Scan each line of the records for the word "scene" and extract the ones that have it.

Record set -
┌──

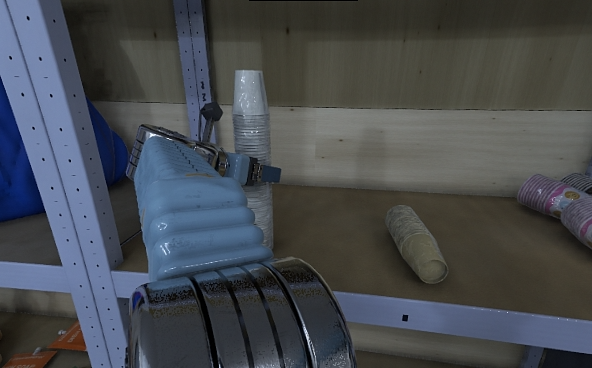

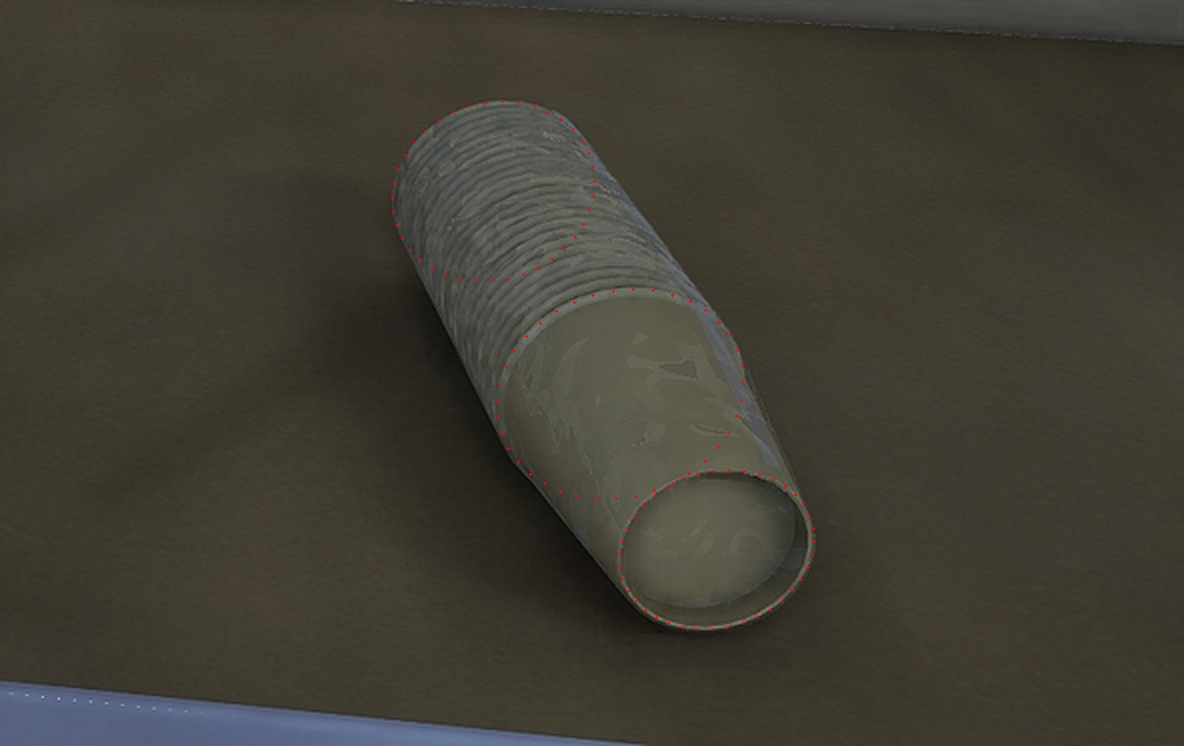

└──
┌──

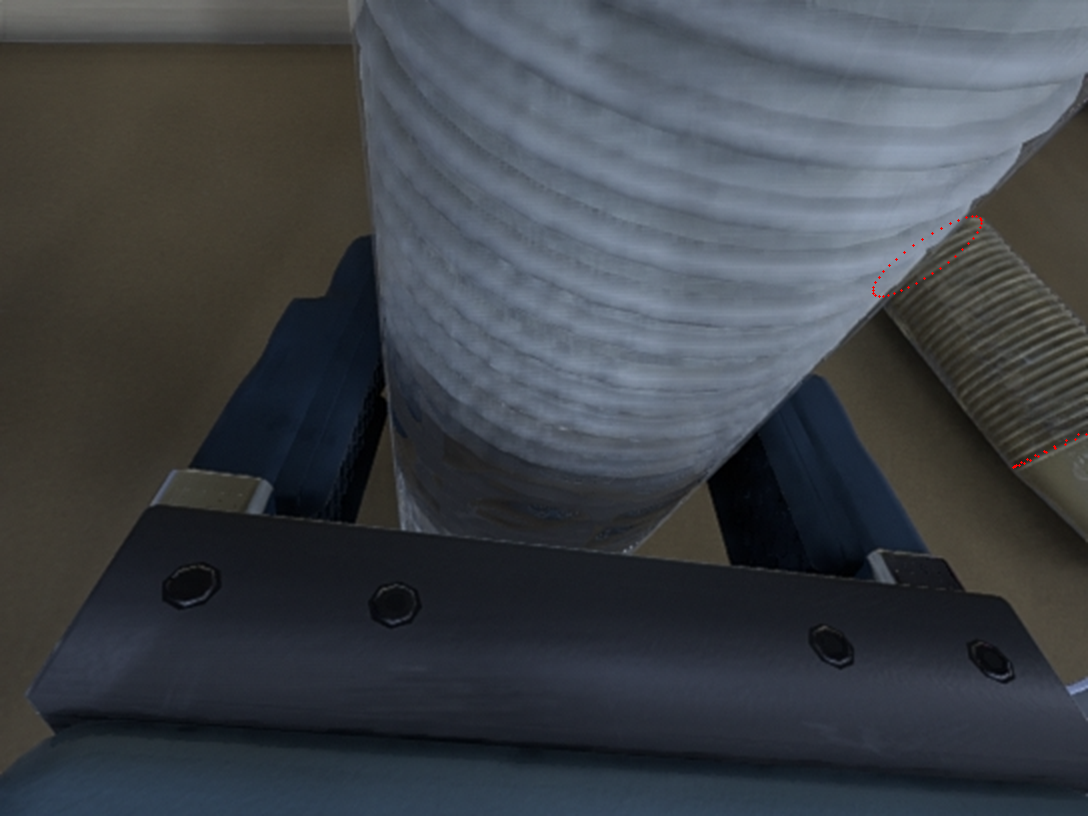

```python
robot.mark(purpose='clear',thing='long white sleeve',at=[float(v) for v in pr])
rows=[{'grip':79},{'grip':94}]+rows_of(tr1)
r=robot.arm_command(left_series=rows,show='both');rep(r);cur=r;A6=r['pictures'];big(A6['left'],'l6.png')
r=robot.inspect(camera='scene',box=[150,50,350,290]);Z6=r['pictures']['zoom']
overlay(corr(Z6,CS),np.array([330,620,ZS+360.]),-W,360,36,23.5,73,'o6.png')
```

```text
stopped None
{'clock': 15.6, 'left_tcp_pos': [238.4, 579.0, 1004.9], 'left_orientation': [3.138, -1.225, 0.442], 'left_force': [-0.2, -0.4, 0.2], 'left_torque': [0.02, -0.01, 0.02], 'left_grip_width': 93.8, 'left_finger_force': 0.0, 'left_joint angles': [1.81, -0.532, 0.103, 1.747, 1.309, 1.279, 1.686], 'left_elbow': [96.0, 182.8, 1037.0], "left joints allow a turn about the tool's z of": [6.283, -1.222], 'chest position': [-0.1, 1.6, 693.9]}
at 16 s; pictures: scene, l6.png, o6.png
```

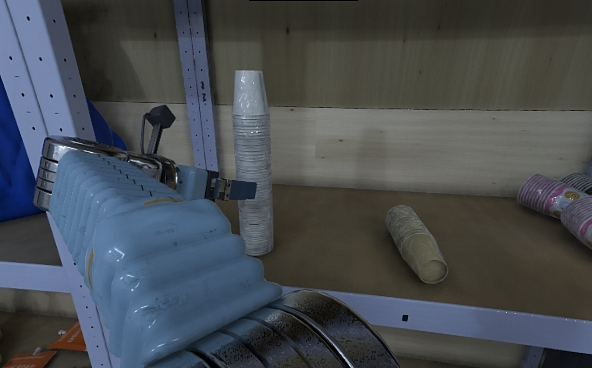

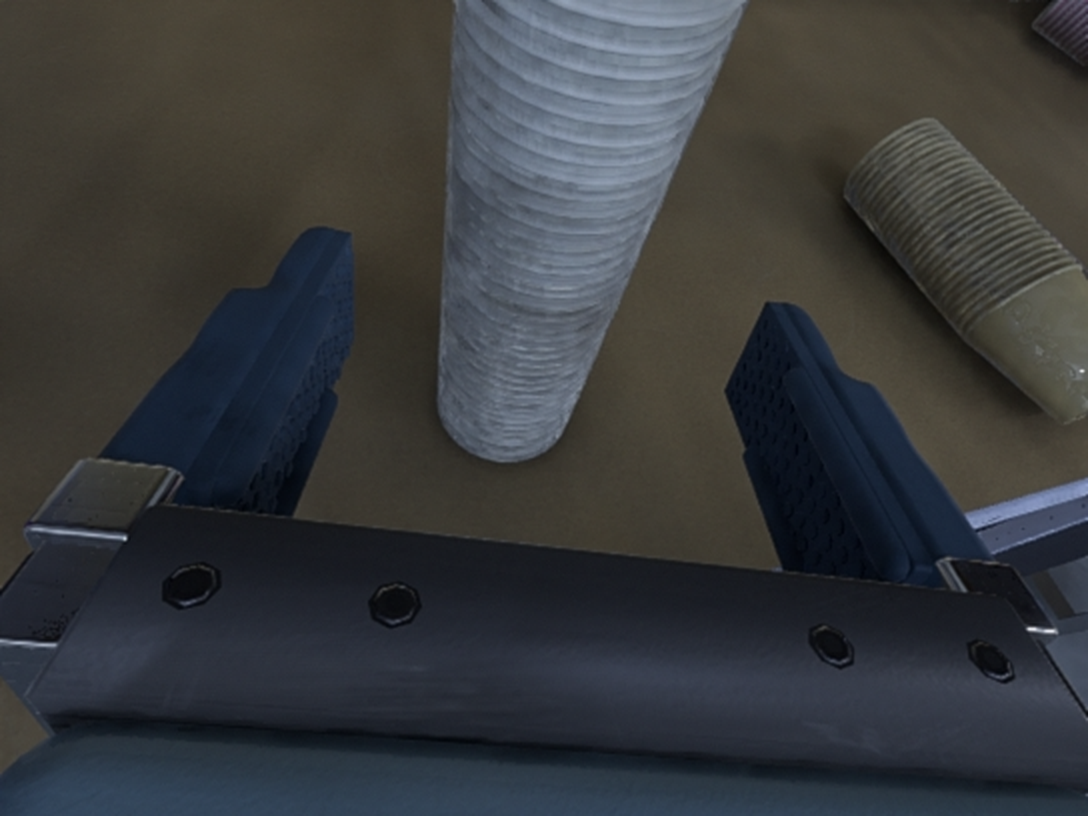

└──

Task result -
r=robot.inspect(camera='scene',box=[150,50,350,290]);Z6=r['pictures']['zoom']
at 16 s; pictures: scene, l6.png, o6.png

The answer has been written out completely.